As York is quick to point out, Gender Critical views are only a “protected belief” in the same way that humanism and veganism are viewed as genuinely held beliefs. “You can believe whatever you like,” she continues, “You can believe that Hitler was right. That Attila the Hun was the best person ever. That Elvis is alive and living on the moon. In your head. But as soon as it comes out, it's an offence if you express it in a way that breaks the law. So there are consequences.” As the Forstater appeal judgement explicitly points out, “This judgement does not mean that those with gender-critical beliefs can ‘misgender’ trans persons with impunity” and “This judgement does not mean that trans persons do not have the protections against discrimination and harassment conferred by the Equality Act”.
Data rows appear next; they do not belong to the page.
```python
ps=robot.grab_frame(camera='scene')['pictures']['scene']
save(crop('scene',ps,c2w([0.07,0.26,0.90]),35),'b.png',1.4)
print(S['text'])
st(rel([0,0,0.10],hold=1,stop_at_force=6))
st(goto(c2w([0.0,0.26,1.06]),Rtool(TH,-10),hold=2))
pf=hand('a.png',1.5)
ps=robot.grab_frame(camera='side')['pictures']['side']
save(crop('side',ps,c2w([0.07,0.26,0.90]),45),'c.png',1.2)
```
Reflecting on what has been published and posted and tweeted since her own reemergence as a trans woman, she’s remarkably sanguine. “We can all be horrible people. But it doesn't make you feel good,” she says. “It goes back to when I competed, and you were expected to cheat, and you’re told ‘if we don't cheat, the others are going to’. And you go through that, and you come out of that system. And you just feel crap about yourself. Even though you know that everybody cheated.”
She says she looks at the noxious online climate and thinks, “How crap must you feel at the end of this? You’re just finding an outlet because there’s something about yourself that you hate and don’t want to deal with it. And you think if you pass the hatred onto somebody else, that's going to make it better. But it doesn't. Whatever your issue is, it doesn't go away. It's not going to go away by taking it out on me. Because I can just turn it off. I just leave.” York says she’s only recently started watching BBC News again: “I felt so much better not being terrorised by everything anymore.”
Simone de Beauvoir famously wrote in The Second Sex: “One is not born, but rather becomes, a woman.” It’s the foundational statement for examinations of sex and gender. So how does it feel to become a woman during a culture war? York takes a beat, then asks: “What is gender ideology?” Another beat. “Apparently, I’ve been through it.” She laughs at the absurdity of it all.